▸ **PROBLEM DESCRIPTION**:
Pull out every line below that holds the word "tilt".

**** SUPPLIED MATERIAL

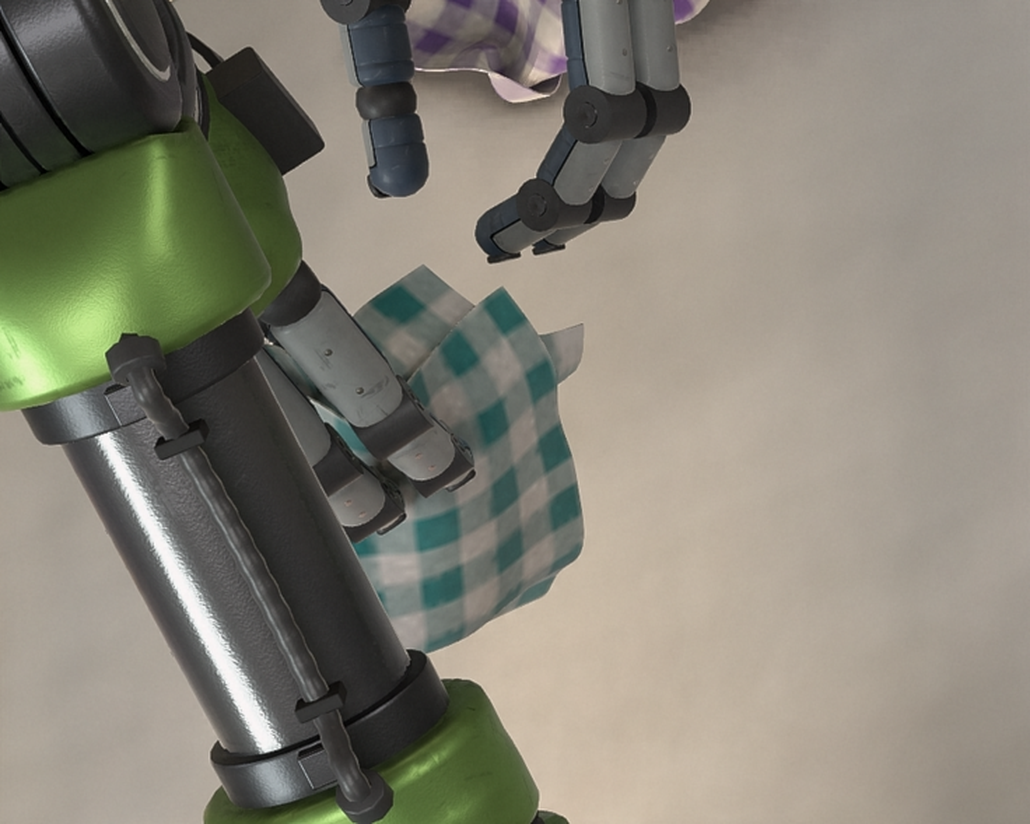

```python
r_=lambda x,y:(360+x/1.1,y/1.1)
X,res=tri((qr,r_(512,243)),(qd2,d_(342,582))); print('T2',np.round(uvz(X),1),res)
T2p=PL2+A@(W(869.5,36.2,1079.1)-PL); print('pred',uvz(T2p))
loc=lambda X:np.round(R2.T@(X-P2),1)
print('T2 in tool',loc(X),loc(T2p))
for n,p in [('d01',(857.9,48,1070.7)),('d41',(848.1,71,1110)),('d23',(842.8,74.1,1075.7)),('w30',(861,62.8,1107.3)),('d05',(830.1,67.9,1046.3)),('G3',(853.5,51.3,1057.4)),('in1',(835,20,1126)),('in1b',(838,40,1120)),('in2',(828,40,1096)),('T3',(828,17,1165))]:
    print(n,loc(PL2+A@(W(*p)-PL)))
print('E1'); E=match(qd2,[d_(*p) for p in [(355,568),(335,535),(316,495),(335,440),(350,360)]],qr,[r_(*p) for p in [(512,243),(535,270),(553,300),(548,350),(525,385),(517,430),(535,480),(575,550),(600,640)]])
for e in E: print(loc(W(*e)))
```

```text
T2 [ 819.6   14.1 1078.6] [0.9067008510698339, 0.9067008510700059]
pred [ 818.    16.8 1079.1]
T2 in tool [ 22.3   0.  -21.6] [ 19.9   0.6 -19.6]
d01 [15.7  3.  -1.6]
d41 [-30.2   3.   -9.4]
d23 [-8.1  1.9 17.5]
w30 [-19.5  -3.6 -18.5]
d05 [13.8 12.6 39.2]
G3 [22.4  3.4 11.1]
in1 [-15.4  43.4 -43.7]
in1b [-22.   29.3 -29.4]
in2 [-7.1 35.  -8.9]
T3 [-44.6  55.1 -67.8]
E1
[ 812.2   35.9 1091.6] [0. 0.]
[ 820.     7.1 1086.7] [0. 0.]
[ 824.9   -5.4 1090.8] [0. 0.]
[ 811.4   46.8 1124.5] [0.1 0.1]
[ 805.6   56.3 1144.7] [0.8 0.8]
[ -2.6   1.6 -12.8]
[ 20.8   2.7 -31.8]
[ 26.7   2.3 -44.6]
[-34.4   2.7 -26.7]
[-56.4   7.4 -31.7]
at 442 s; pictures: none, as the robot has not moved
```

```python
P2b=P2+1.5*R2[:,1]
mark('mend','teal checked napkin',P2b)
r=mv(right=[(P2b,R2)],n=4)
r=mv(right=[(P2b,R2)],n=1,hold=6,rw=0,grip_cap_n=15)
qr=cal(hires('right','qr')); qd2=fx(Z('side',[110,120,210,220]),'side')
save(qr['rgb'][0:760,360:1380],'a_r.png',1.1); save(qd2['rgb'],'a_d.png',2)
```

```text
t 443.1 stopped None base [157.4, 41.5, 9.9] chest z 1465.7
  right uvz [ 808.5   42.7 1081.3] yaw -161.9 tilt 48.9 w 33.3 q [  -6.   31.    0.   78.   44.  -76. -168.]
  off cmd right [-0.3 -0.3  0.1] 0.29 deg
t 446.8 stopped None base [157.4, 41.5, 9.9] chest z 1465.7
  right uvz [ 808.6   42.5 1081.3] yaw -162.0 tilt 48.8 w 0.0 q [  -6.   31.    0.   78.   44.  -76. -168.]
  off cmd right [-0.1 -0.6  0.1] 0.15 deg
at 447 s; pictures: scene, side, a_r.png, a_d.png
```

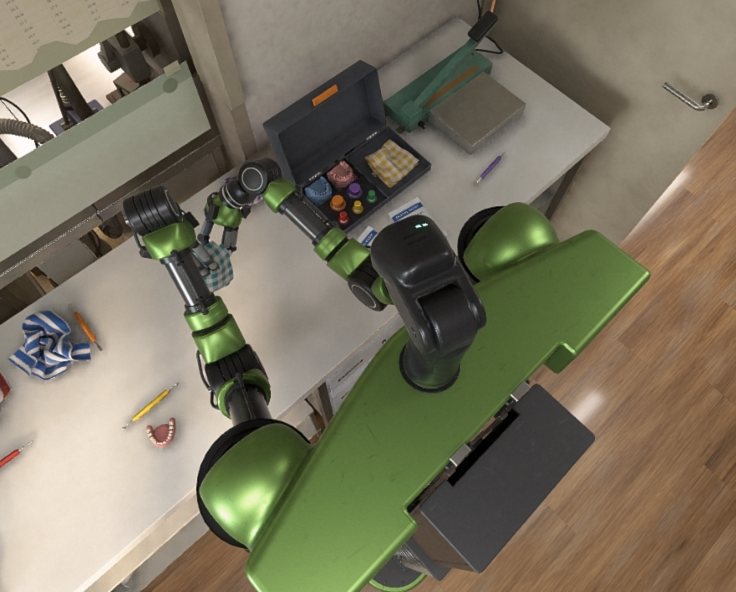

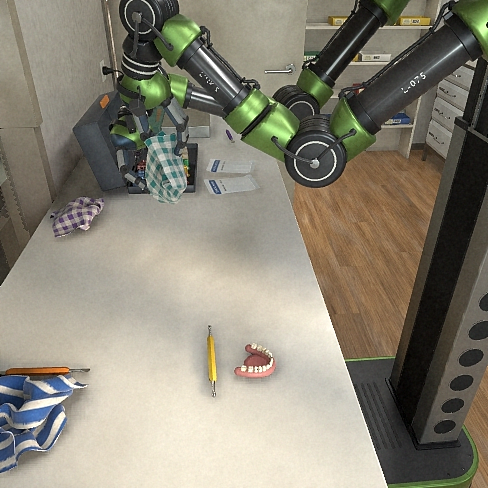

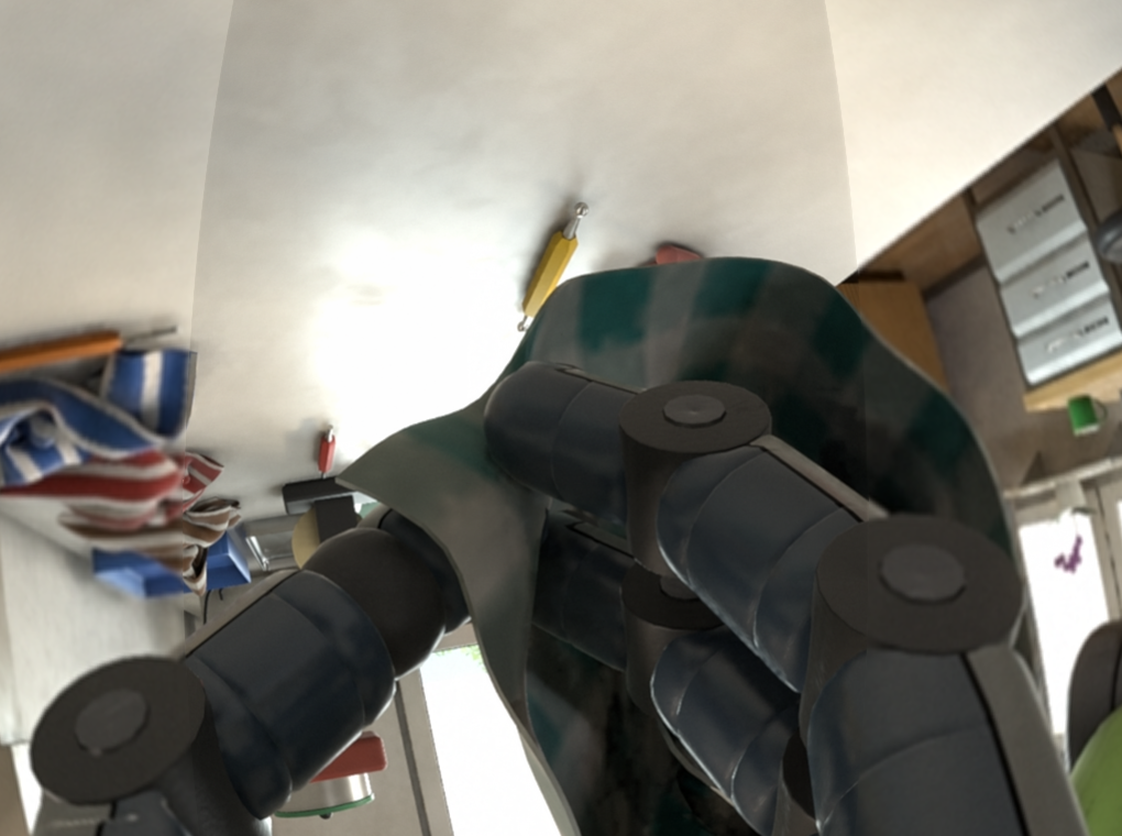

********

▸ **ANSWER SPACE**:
  right uvz [ 808.5   42.7 1081.3] yaw -161.9 tilt 48.9 w 33.3 q [  -6.   31.    0.   78.   44.  -76. -168.]
  right uvz [ 808.6   42.5 1081.3] yaw -162.0 tilt 48.8 w 0.0 q [  -6.   31.    0.   78.   44.  -76. -168.]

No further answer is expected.